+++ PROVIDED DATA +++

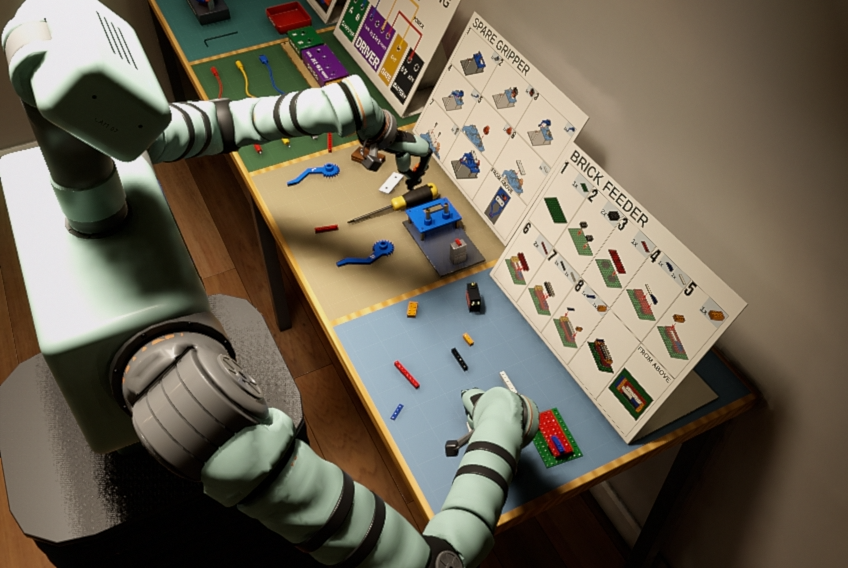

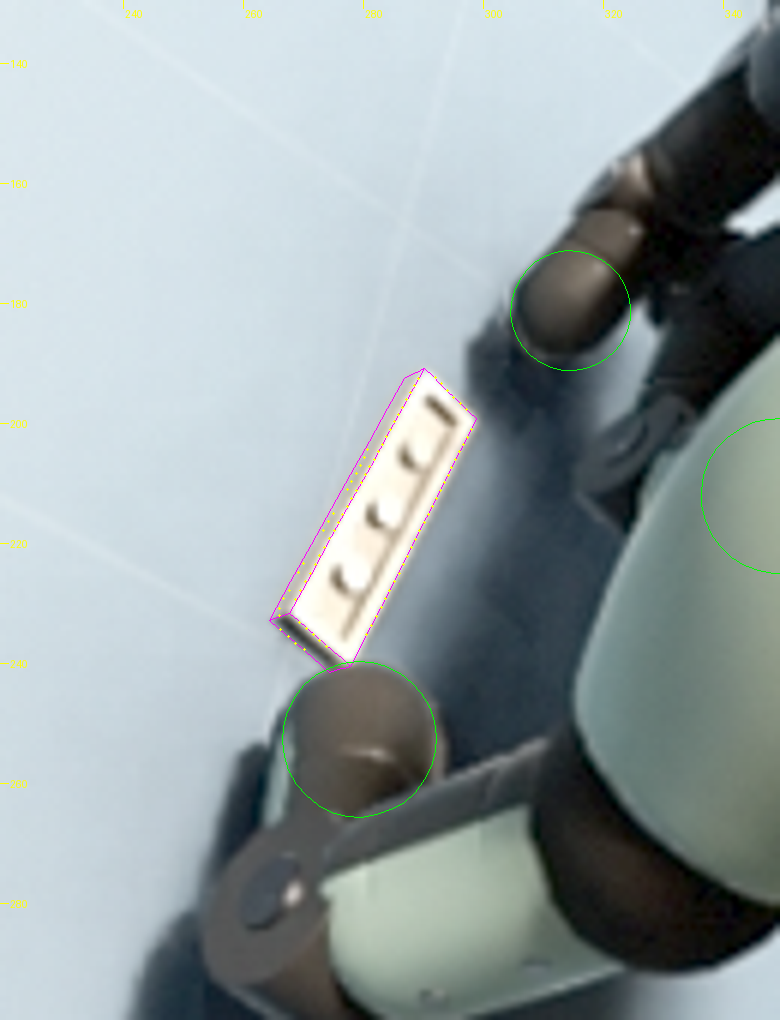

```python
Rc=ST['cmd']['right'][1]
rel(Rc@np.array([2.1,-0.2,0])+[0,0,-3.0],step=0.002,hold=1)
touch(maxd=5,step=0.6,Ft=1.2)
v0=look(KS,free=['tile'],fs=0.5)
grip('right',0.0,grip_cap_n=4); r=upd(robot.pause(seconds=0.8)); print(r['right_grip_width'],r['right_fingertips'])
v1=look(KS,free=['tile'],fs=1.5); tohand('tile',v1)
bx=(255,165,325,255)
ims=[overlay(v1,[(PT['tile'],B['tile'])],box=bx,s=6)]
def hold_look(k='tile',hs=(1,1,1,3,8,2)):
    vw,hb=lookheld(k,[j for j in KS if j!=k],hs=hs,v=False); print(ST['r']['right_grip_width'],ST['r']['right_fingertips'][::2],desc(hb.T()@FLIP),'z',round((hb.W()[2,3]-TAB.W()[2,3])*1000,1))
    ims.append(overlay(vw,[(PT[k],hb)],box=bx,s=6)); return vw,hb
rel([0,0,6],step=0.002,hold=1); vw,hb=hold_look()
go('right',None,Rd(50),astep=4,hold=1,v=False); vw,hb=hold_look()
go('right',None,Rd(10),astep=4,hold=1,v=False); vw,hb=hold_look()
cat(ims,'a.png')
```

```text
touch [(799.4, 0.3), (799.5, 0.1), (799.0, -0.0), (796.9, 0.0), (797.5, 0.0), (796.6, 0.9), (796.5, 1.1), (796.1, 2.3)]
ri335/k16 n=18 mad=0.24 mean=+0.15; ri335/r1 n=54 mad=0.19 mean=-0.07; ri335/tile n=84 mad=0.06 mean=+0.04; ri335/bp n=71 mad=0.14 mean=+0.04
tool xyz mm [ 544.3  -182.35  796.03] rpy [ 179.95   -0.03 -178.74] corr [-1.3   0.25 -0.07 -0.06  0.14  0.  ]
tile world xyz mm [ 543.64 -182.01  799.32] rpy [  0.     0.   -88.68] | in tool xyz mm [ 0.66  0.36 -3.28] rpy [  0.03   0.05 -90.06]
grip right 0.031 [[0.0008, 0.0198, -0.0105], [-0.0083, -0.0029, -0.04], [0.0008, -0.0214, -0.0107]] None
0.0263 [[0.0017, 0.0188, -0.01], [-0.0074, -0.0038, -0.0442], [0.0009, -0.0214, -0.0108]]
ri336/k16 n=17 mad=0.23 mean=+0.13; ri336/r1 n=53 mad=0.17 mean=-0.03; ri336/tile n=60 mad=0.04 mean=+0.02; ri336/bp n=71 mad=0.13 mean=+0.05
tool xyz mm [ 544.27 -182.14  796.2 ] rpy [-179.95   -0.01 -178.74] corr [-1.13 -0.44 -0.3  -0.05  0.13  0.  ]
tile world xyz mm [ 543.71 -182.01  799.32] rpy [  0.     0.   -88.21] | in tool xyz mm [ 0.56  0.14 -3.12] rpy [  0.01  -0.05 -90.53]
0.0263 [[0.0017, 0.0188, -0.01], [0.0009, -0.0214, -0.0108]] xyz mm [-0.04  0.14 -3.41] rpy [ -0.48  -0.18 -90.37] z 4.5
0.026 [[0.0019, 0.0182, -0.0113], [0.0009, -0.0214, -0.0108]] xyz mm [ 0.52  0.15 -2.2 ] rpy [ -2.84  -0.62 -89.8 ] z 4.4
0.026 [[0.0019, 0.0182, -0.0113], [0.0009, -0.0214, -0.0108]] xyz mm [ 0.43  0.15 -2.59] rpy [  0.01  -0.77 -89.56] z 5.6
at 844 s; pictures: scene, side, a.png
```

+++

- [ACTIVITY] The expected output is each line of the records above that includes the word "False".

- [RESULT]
    vw,hb=lookheld(k,[j for j in KS if j!=k],hs=hs,v=False); print(ST['r']['right_grip_width'],ST['r']['right_fingertips'][::2],desc(hb.T()@FLIP),'z',round((hb.W()[2,3]-TAB.W()[2,3])*1000,1))
go('right',None,Rd(50),astep=4,hold=1,v=False); vw,hb=hold_look()
go('right',None,Rd(10),astep=4,hold=1,v=False); vw,hb=hold_look()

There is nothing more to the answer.